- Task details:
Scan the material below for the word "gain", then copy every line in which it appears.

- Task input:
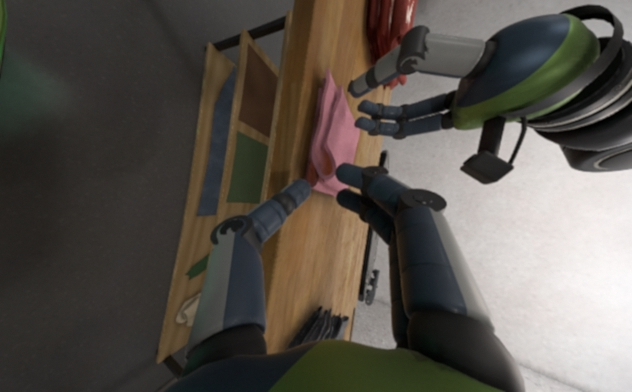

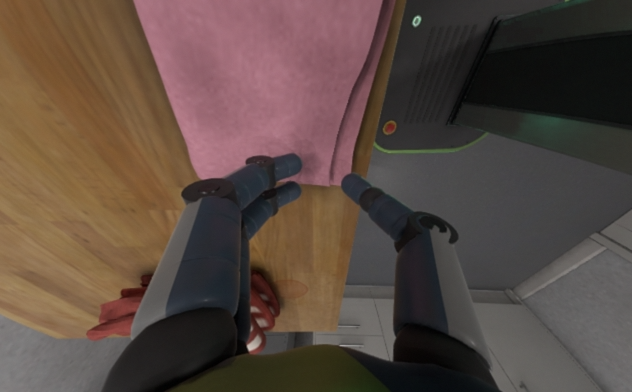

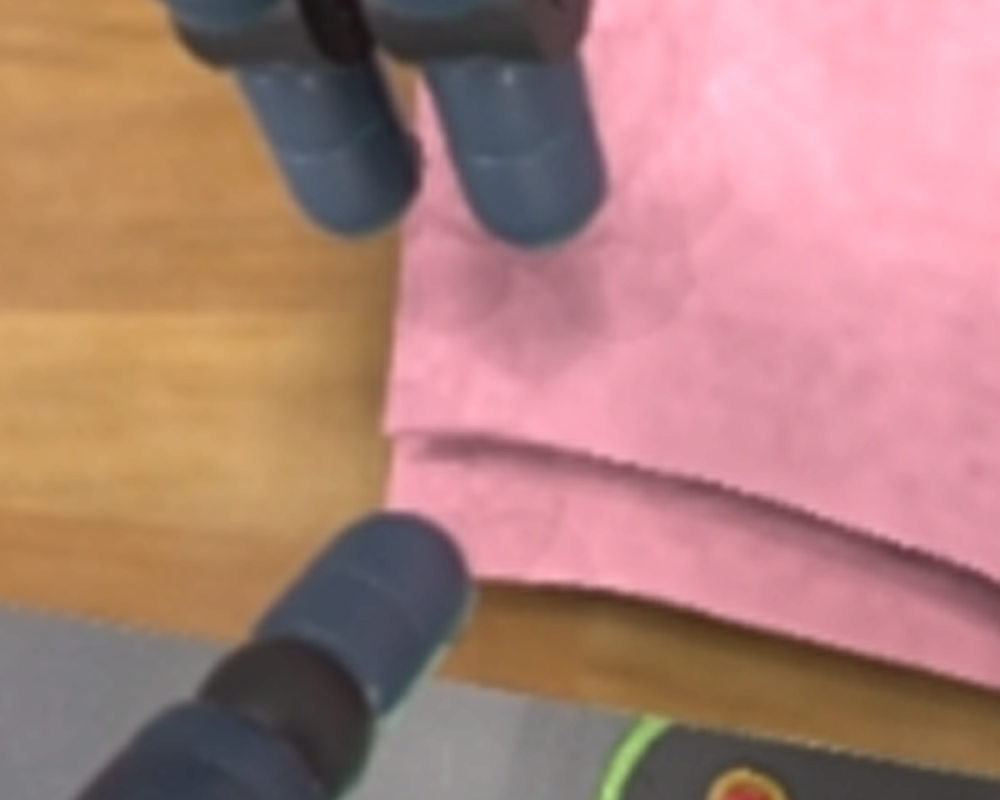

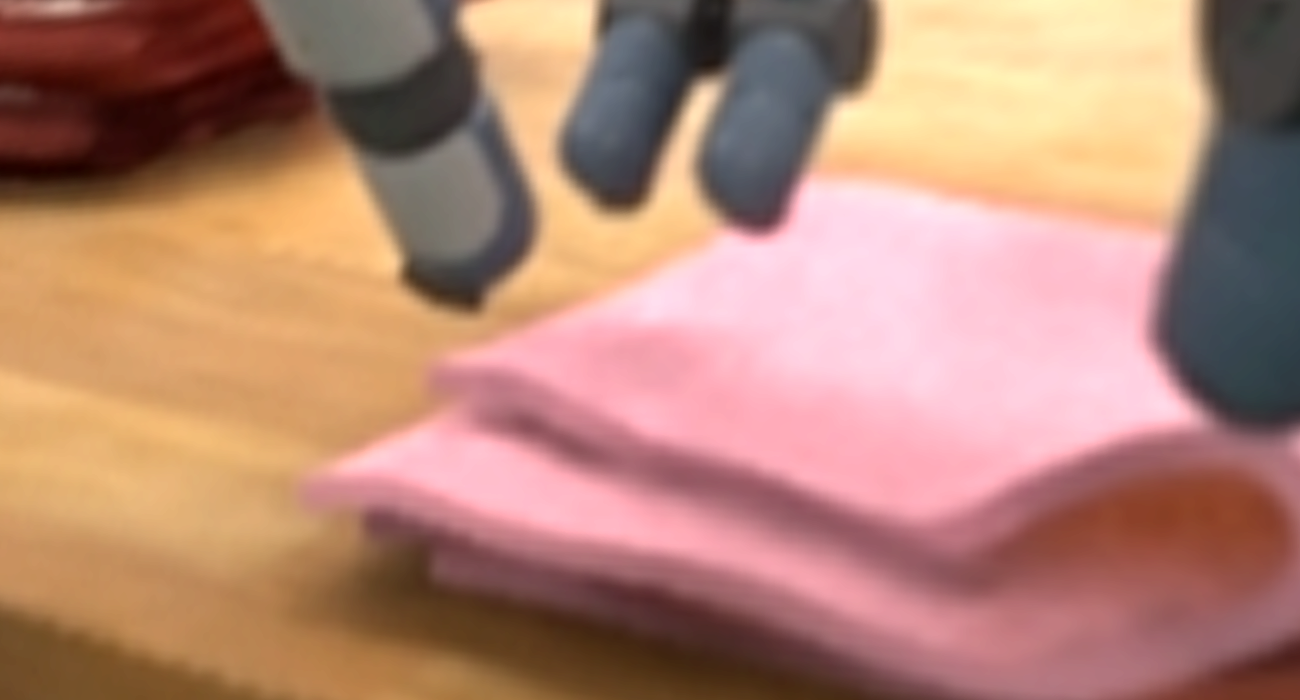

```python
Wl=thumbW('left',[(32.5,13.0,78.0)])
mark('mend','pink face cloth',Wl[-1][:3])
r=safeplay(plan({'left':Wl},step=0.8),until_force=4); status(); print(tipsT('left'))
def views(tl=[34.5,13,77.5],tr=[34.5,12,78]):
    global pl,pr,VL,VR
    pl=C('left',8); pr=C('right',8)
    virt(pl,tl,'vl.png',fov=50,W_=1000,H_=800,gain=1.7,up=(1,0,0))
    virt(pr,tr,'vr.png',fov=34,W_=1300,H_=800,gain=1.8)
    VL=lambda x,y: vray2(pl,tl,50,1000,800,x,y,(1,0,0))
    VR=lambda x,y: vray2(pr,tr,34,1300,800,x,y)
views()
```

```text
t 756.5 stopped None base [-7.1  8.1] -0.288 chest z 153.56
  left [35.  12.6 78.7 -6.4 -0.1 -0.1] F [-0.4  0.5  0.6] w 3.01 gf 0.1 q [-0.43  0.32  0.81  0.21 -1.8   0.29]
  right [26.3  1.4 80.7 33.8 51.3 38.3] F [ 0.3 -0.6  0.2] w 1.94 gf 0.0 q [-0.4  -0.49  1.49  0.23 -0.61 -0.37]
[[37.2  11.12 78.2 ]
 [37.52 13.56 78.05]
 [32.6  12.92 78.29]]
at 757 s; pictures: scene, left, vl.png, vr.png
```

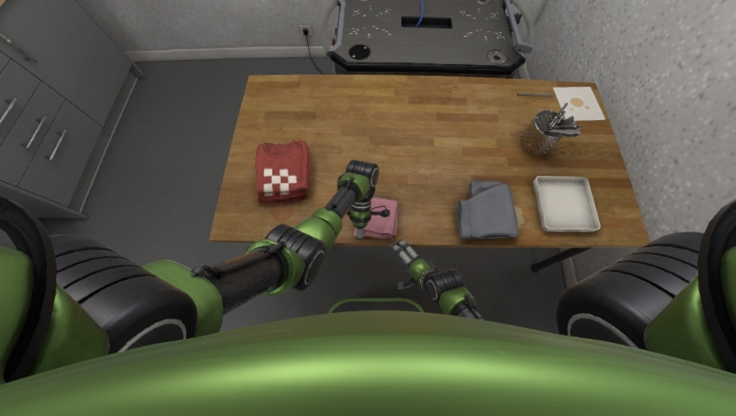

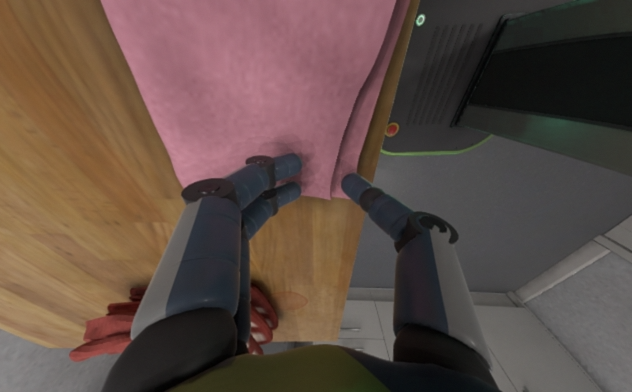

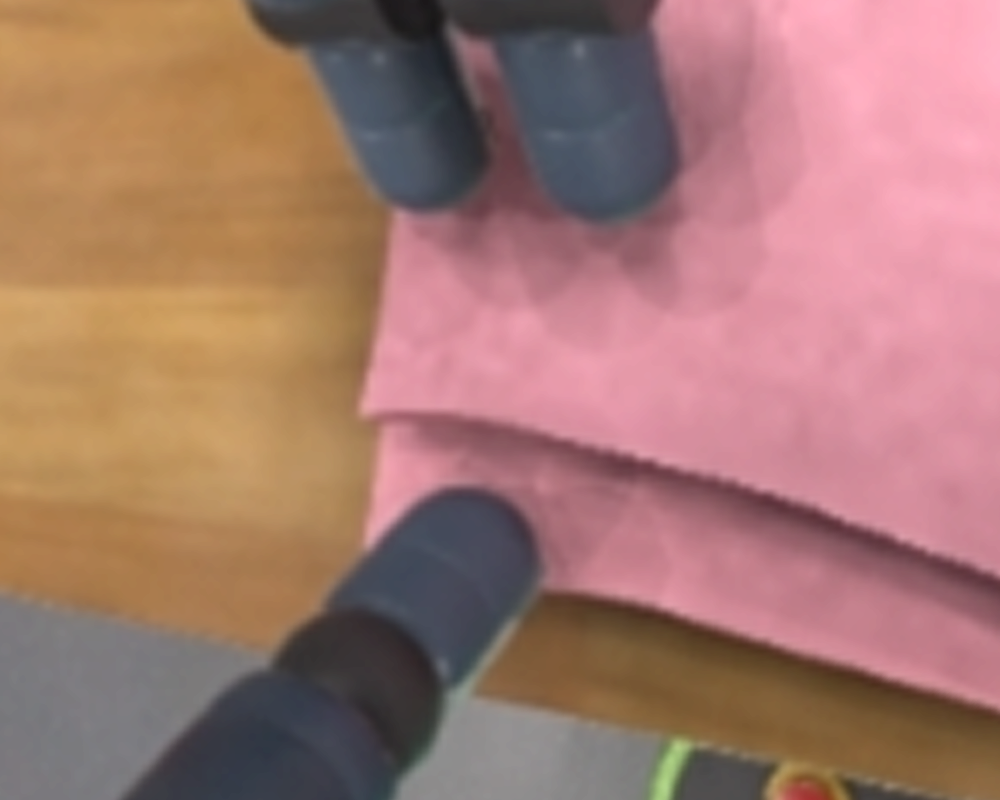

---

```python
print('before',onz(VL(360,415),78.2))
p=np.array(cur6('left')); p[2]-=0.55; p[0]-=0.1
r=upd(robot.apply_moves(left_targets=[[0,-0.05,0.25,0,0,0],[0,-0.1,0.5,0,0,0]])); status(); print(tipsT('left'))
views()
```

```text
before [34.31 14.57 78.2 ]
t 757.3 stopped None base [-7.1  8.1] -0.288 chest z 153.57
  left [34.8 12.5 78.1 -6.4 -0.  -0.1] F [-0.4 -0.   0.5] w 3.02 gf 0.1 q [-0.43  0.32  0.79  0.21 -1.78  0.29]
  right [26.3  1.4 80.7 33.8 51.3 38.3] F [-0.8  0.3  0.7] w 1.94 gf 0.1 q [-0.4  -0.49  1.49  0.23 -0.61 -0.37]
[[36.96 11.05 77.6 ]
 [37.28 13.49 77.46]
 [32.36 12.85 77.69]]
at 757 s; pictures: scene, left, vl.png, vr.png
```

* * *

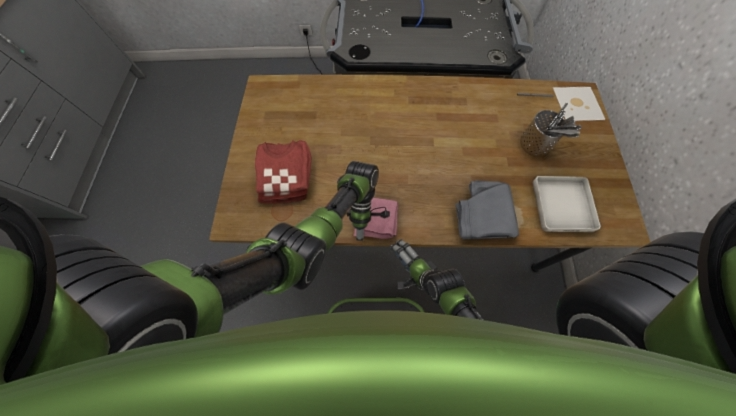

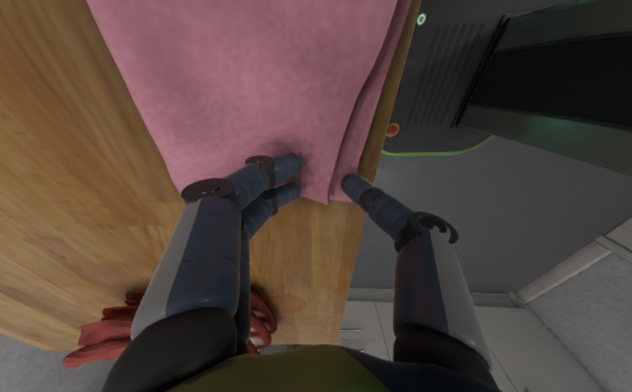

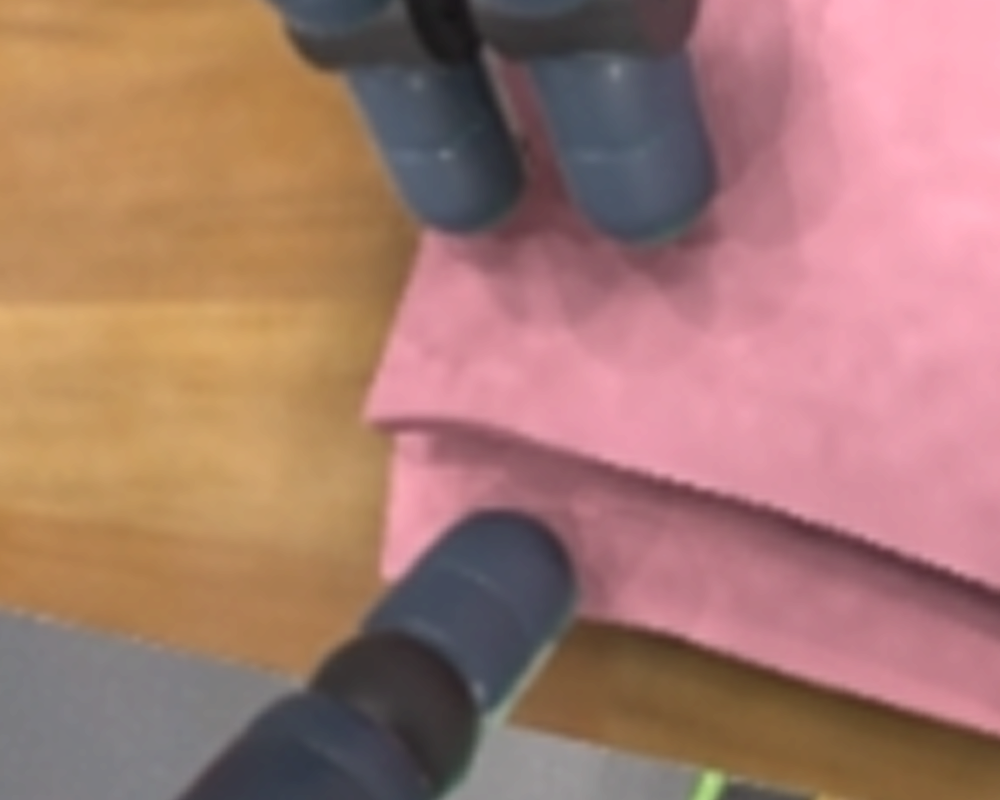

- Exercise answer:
    virt(pl,tl,'vl.png',fov=50,W_=1000,H_=800,gain=1.7,up=(1,0,0))
    virt(pr,tr,'vr.png',fov=34,W_=1300,H_=800,gain=1.8)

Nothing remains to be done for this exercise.